Opening the debate for the government, Brexit secretary David Davis said that writing a meaningful vote for MPs into the EU withdrawal Bill would weaken his negotiating hand in Brussels and make a no-deal Brexit more likely.

"There are plenty of voices on the European side of the negotiations who seek to punish us and do us harm – who wish to present us with an unambiguously bad deal. Some would do so to dissuade others from following us, and others would do so with the intention of reversing the referendum and making us lose our nerve and rejoin the European Union.

“If it undermines the UK’s ability to walk away, the amendment makes that outcome more likely. That is the paradox. Trying to head off no deal . . . is actually making no deal more likely, and that is what we are trying to avoid,” he said.

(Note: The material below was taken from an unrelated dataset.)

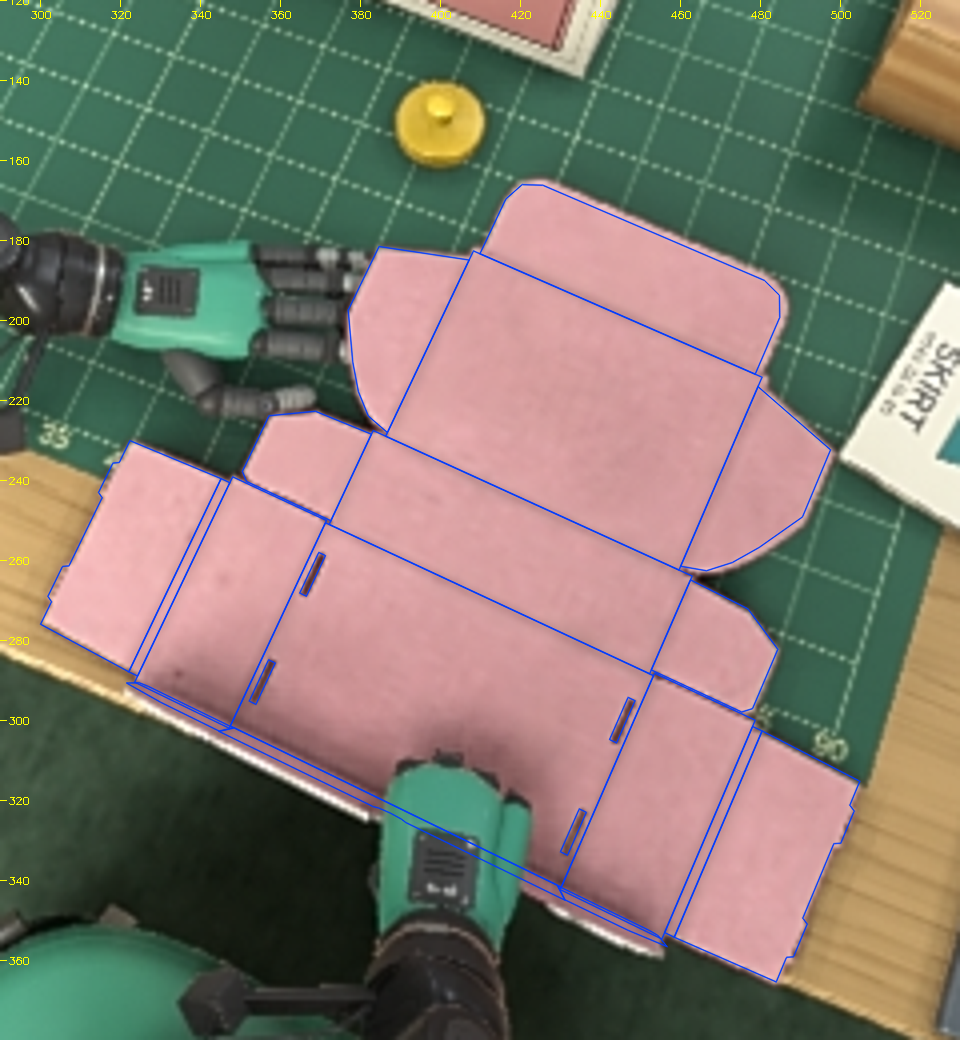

Wednesday’s vote removes the last major hurdle in the way of the EU withdrawal Bill, which repeals the act that brought Britain into the Common Market in 1973 and transposes EU law into British law. But Labour’s shadow Brexit secretary Keir Starmer said his party would continue to press for a meaningful vote for MPs at the end of the Brexit vote.

“This is a disappointing result and comes after Theresa May is forced once again to try to buy off her own MPs at the 11th hour. Labour has long argued that parliament should have a proper role in the Brexit negotiations and a meaningful vote on the terms upon which we leave the European Union. We will continue to make that argument and press our case at every opportunity.”